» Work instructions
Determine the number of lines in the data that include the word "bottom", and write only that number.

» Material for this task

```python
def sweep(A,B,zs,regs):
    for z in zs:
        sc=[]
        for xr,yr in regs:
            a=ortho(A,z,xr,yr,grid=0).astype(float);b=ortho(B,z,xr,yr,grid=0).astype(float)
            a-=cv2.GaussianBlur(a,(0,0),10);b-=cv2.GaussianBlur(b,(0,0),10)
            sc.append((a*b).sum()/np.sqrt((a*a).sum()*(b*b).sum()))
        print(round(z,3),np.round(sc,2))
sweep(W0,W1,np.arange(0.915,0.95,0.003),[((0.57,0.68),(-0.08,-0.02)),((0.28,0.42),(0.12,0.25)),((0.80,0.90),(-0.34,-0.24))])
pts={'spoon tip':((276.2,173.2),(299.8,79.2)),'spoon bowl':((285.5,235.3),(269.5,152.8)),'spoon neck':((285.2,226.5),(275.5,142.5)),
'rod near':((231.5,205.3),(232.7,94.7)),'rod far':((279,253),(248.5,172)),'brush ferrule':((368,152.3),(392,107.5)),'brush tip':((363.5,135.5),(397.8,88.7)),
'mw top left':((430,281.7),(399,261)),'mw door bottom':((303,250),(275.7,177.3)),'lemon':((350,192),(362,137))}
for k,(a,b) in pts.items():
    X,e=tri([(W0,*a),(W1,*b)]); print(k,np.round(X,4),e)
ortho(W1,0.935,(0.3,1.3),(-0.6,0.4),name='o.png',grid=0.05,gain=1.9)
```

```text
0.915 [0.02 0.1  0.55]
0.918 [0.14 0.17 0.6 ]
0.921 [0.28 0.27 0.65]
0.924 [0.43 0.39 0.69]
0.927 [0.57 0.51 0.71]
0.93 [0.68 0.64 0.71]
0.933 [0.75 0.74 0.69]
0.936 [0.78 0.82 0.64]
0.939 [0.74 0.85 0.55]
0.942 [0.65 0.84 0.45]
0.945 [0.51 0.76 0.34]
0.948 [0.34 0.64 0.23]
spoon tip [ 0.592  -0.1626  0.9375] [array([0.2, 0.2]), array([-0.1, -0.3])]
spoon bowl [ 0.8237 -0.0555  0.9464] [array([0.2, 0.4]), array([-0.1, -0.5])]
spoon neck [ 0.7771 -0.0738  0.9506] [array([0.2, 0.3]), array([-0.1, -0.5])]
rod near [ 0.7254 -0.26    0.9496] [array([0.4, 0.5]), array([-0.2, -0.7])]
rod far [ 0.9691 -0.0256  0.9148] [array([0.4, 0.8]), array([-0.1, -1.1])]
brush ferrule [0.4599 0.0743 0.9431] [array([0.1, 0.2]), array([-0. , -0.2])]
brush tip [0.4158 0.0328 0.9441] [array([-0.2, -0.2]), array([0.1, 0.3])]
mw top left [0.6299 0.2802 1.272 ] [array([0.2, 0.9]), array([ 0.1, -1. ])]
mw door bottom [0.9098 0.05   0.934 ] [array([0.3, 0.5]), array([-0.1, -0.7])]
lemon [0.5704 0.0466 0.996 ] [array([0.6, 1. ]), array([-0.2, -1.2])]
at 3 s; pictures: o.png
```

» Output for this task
2